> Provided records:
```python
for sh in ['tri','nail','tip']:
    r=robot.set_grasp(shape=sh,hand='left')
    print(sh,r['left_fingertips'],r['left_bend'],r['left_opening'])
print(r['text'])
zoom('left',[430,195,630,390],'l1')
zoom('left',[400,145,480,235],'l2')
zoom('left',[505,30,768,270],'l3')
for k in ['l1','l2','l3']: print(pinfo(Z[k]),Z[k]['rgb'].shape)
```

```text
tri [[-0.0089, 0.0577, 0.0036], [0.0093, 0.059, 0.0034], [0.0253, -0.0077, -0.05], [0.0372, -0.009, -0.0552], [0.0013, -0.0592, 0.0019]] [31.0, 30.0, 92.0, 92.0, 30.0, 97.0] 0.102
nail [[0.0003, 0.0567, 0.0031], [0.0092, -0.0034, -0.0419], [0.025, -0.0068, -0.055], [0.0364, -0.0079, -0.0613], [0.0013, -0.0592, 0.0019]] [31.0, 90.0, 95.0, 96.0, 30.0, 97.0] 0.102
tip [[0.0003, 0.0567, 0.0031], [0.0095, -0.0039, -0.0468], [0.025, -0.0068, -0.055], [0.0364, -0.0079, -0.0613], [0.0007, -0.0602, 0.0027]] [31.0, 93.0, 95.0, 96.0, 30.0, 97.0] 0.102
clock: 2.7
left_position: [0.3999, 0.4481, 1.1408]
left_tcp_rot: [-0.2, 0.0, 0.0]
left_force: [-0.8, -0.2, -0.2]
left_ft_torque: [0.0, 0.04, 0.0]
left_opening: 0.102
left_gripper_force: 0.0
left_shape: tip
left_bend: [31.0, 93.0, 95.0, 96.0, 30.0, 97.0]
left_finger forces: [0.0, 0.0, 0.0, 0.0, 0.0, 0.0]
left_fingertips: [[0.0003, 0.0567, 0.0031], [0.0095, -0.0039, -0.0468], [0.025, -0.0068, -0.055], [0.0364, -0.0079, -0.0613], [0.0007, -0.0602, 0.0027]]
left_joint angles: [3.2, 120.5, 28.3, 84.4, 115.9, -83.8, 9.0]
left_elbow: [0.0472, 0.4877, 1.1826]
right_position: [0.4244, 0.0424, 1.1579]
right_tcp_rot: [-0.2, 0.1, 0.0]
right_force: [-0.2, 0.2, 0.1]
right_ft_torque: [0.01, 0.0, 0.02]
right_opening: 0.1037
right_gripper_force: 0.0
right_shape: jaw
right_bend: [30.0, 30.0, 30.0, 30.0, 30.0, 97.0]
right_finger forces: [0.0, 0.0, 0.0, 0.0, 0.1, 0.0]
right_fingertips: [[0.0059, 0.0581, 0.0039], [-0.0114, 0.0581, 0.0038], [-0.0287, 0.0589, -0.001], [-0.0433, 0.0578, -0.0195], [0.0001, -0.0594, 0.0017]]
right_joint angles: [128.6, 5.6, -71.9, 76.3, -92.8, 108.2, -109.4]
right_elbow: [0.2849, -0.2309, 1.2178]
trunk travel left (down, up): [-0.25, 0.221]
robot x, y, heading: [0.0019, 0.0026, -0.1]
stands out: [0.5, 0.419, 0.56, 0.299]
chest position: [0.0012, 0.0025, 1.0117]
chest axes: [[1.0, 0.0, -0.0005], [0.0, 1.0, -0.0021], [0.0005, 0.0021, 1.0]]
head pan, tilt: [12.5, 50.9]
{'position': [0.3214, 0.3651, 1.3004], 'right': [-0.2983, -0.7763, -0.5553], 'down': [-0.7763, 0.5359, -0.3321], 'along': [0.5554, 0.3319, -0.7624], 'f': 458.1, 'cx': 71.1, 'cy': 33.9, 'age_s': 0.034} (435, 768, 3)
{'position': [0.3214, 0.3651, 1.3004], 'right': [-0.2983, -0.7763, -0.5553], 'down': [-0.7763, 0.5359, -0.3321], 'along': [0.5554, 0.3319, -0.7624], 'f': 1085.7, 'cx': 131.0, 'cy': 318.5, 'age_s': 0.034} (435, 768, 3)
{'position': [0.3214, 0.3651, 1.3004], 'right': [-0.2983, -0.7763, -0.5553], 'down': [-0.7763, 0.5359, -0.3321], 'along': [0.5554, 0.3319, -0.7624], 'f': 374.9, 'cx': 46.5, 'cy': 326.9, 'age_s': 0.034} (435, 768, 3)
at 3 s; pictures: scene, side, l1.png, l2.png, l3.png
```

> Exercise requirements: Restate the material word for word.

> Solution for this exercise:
```python
for sh in ['tri','nail','tip']:
    r=robot.set_grasp(shape=sh,hand='left')
    print(sh,r['left_fingertips'],r['left_bend'],r['left_opening'])
print(r['text'])
zoom('left',[430,195,630,390],'l1')
zoom('left',[400,145,480,235],'l2')
zoom('left',[505,30,768,270],'l3')
for k in ['l1','l2','l3']: print(pinfo(Z[k]),Z[k]['rgb'].shape)
```

```text
tri [[-0.0089, 0.0577, 0.0036], [0.0093, 0.059, 0.0034], [0.0253, -0.0077, -0.05], [0.0372, -0.009, -0.0552], [0.0013, -0.0592, 0.0019]] [31.0, 30.0, 92.0, 92.0, 30.0, 97.0] 0.102
nail [[0.0003, 0.0567, 0.0031], [0.0092, -0.0034, -0.0419], [0.025, -0.0068, -0.055], [0.0364, -0.0079, -0.0613], [0.0013, -0.0592, 0.0019]] [31.0, 90.0, 95.0, 96.0, 30.0, 97.0] 0.102
tip [[0.0003, 0.0567, 0.0031], [0.0095, -0.0039, -0.0468], [0.025, -0.0068, -0.055], [0.0364, -0.0079, -0.0613], [0.0007, -0.0602, 0.0027]] [31.0, 93.0, 95.0, 96.0, 30.0, 97.0] 0.102
clock: 2.7
left_position: [0.3999, 0.4481, 1.1408]
left_tcp_rot: [-0.2, 0.0, 0.0]
left_force: [-0.8, -0.2, -0.2]
left_ft_torque: [0.0, 0.04, 0.0]
left_opening: 0.102
left_gripper_force: 0.0
left_shape: tip
left_bend: [31.0, 93.0, 95.0, 96.0, 30.0, 97.0]
left_finger forces: [0.0, 0.0, 0.0, 0.0, 0.0, 0.0]
left_fingertips: [[0.0003, 0.0567, 0.0031], [0.0095, -0.0039, -0.0468], [0.025, -0.0068, -0.055], [0.0364, -0.0079, -0.0613], [0.0007, -0.0602, 0.0027]]
left_joint angles: [3.2, 120.5, 28.3, 84.4, 115.9, -83.8, 9.0]
left_elbow: [0.0472, 0.4877, 1.1826]
right_position: [0.4244, 0.0424, 1.1579]
right_tcp_rot: [-0.2, 0.1, 0.0]
right_force: [-0.2, 0.2, 0.1]
right_ft_torque: [0.01, 0.0, 0.02]
right_opening: 0.1037
right_gripper_force: 0.0
right_shape: jaw
right_bend: [30.0, 30.0, 30.0, 30.0, 30.0, 97.0]
right_finger forces: [0.0, 0.0, 0.0, 0.0, 0.1, 0.0]
right_fingertips: [[0.0059, 0.0581, 0.0039], [-0.0114, 0.0581, 0.0038], [-0.0287, 0.0589, -0.001], [-0.0433, 0.0578, -0.0195], [0.0001, -0.0594, 0.0017]]
right_joint angles: [128.6, 5.6, -71.9, 76.3, -92.8, 108.2, -109.4]
right_elbow: [0.2849, -0.2309, 1.2178]
trunk travel left (down, up): [-0.25, 0.221]
robot x, y, heading: [0.0019, 0.0026, -0.1]
stands out: [0.5, 0.419, 0.56, 0.299]
chest position: [0.0012, 0.0025, 1.0117]
chest axes: [[1.0, 0.0, -0.0005], [0.0, 1.0, -0.0021], [0.0005, 0.0021, 1.0]]
head pan, tilt: [12.5, 50.9]
{'position': [0.3214, 0.3651, 1.3004], 'right': [-0.2983, -0.7763, -0.5553], 'down': [-0.7763, 0.5359, -0.3321], 'along': [0.5554, 0.3319, -0.7624], 'f': 458.1, 'cx': 71.1, 'cy': 33.9, 'age_s': 0.034} (435, 768, 3)
{'position': [0.3214, 0.3651, 1.3004], 'right': [-0.2983, -0.7763, -0.5553], 'down': [-0.7763, 0.5359, -0.3321], 'along': [0.5554, 0.3319, -0.7624], 'f': 1085.7, 'cx': 131.0, 'cy': 318.5, 'age_s': 0.034} (435, 768, 3)
{'position': [0.3214, 0.3651, 1.3004], 'right': [-0.2983, -0.7763, -0.5553], 'down': [-0.7763, 0.5359, -0.3321], 'along': [0.5554, 0.3319, -0.7624], 'f': 374.9, 'cx': 46.5, 'cy': 326.9, 'age_s': 0.034} (435, 768, 3)
at 3 s; pictures: scene, side, l1.png, l2.png, l3.png
```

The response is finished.